Browser fingerprinting and JShelter

This post introduces browser fingerprinting and anti-fingerprinting mechanisms. We explain what JShelter implements and explain the strengths and downsides of the anti-fingerprinting mechanisms.

In short, browser fingerprinting is a stateless tracking method vastly prevalent on the internet in recent years. Similarly to a human fingerprint, browser fingerprinting tries to find a set of features that make (almost) every fingerprint unique and the browser uniquely identifiable.

The fingerprinting features contain various sources, mostly accessible through browser application interfaces, APIs. The APIs provide essential functionality for modern websites; however, they leak sensitive information about the browser, operating system or even device itself. Many different devices are connected to the internet — most of them with a very specific configuration. Leaking hardware and software properties may result in a sufficiently identifiable browser fingerprint. Furthermore, do not forget about the possibility of leaking information that may uncover vulnerabilities of your system for the sake of potential attackers.

At first glance, browser fingerprinting seems to be a great evil in the world full of privacy concerns. However, we should be aware of two distinct purposes of using browser fingerprinting.

Firstly, there is a negative or destructive use case during which websites profile cross-domain user activities without user consent. Trackers use the fingerprint as a cross-domain identifier

Secondly, there is a positive or constructive use case, where websites tend to collect information about your system to improve the usability or security of their application. For example, applications can recommend installing critical security updates based on your system properties. Some websites collect browser fingerprints to verify known devices of their users to prevent fraud. The website offers the extension store based on the user agent.

Many browser vendors have already introduced changes to the cookie policy. Browsers such as Firefox, Safari, and Brave block third-party cookies, often abused for stateful tracking. Chrome developers recently annouced that they will jump on the bandwagon too. The counter-measures against stateful tracking techniques result in a substantial increase in usage of browser fingerprinting.

Counter-measures to browser fingerprinting

Unlike cookies, browser fingerprinting does not require storing an identifier on the device. Instead, the identifier is recomputed with each visited page. Once the fingerprint is obtained, it can be sent to a tracking server in a subsequent request. Moreover, the whole process of fingerprint extraction is invisible to a user. There are many sources of potentially identifiable information from which a fingerprint can be constructed.
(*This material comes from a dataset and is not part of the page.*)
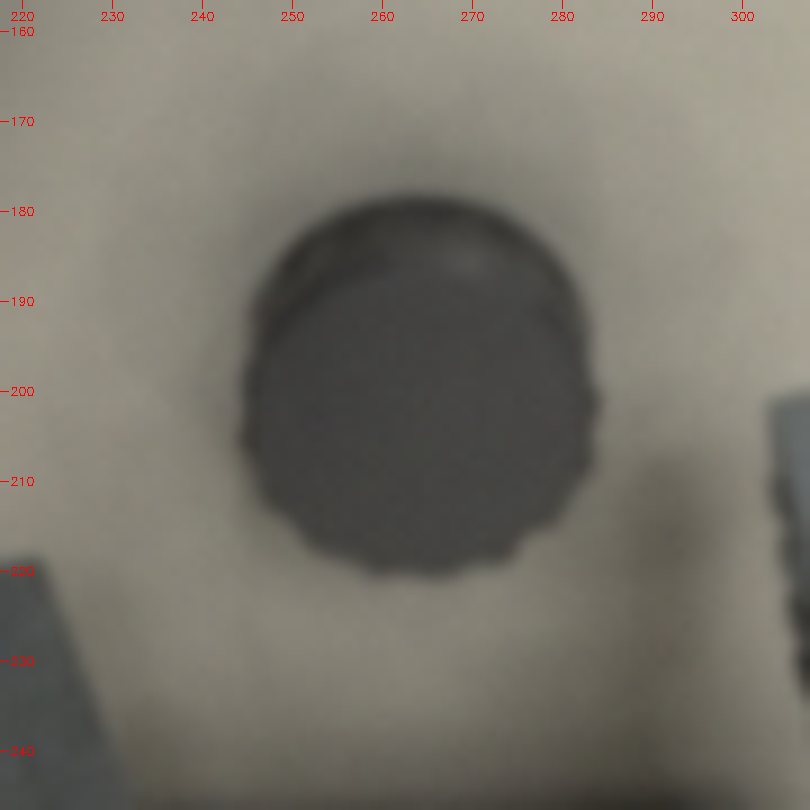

A fingerprint is considered passive when it contains natively accessible information from HTTP headers or network traffic. On the other hand, active fingerprint runs JavaScript code to retrieve data from browser APIs. FPD (and JShelter in general) focuses on detecting and preventing active fingerprinting.

Nowadays, there are many solutions to mitigate the effects of browser fingerprinting to improve internet privacy.
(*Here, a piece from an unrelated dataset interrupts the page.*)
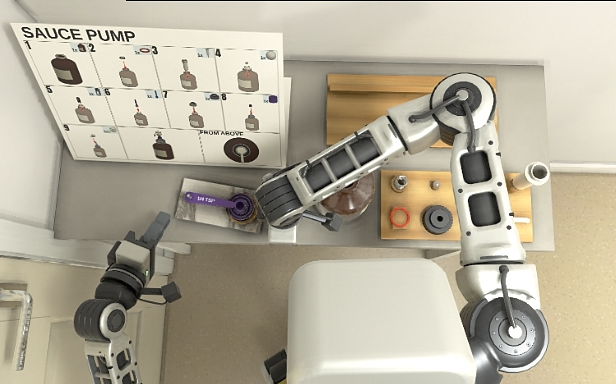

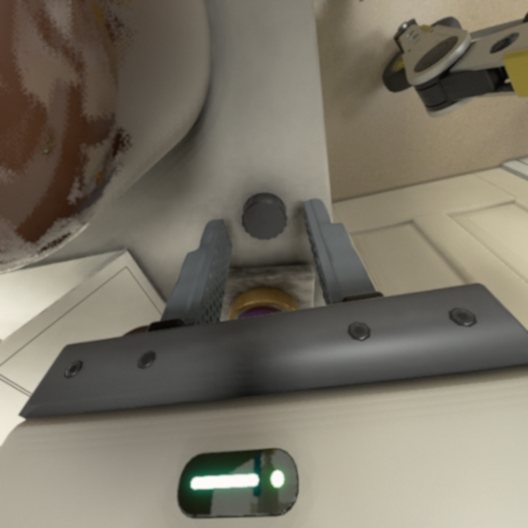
Modifying the content of fingerprints is a valid choice to resist a fingerprinting attempt. However, each modification may create an inconsistency that may improve the fingerprintability of the browser. Many protection tools use predefined or real fingerprints instead of the user's one to counter this issue.

Another approach is to create homogeneous fingerprints. If every fingerprint is the same, there is no way to tell the users behind the browsers apart. The leading representative of this approach is the Tor browser. Level 3 of JShelter aims to create a homogenous fingerprint. Unfortunately, homogeneous fingerprints have an inherent downside of following specific rules to be effective. Most importantly, the effectiveness of the approach depends on the broad coverage of the blocked APIs and the size of the population employing the counter-measures. All browsers with the same fingerprint form an anonymity set. An observer cannot distinguish between browsers in the anonymity set. With every missed fingerprintable attribute, the anonymity set breaks into smaller sets. For example, the Tor browser strongly recommends using a specific window size. Suppose you use a window size different from all other Tor browser users. In that case, a fingerprinter can identify you solely by this attribute. Also, keep in mind that Tor browser hides your IP address, which JShelter does not do. Hence we see Level 3 protections more as leak prevention than an anti fingerprinting measure. If you like the idea of homogeneous fingerprints, install Tor browser.
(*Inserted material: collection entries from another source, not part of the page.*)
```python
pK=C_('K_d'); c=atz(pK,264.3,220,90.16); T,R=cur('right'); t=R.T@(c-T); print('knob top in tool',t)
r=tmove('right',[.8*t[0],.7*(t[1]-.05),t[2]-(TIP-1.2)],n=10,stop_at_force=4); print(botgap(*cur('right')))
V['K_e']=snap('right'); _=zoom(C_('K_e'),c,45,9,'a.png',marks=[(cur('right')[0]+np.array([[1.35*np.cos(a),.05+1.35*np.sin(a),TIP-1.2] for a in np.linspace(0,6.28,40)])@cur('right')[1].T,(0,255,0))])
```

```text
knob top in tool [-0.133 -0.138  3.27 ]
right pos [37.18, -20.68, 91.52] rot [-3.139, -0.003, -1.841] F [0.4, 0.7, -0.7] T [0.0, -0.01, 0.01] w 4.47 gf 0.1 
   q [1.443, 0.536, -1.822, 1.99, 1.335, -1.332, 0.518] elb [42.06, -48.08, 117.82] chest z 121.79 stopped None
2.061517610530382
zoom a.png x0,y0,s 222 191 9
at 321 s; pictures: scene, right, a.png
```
Brave browser also modifies the fingerprinting. But the goal is to create a unique fingerprint for each domain and session. As the fingerprint changes for every visited domain, its use for linking cross-domain activities is smaller. JShelter already implements the farbling protection of Brave and uses them as the default anti-fingerprinting approach.

Other approaches include blocking JavaScript code from suspicious sources or decreasing the surface of browser APIs with explicit permission control. Extensions like NoScript Suite are perfect complementary measures to JShelter. Recently, we added Fingerprint detector (FPD) to JShelter. FPD does not aim at preventing fingerprinting. Instead, when FPD detects the fingerprinting attempt, it blocks all subsequent calls of the page and removes its storage abilities to prevent storing the fingerprint and loading it after a page reload.

Despite all the efforts, there is no ultimate approach that can prevent fingerprinting while keeping a high level of usability in mind. Every approach has its strengths and weaknesses, so the challenge is to find a balance between privacy and usability.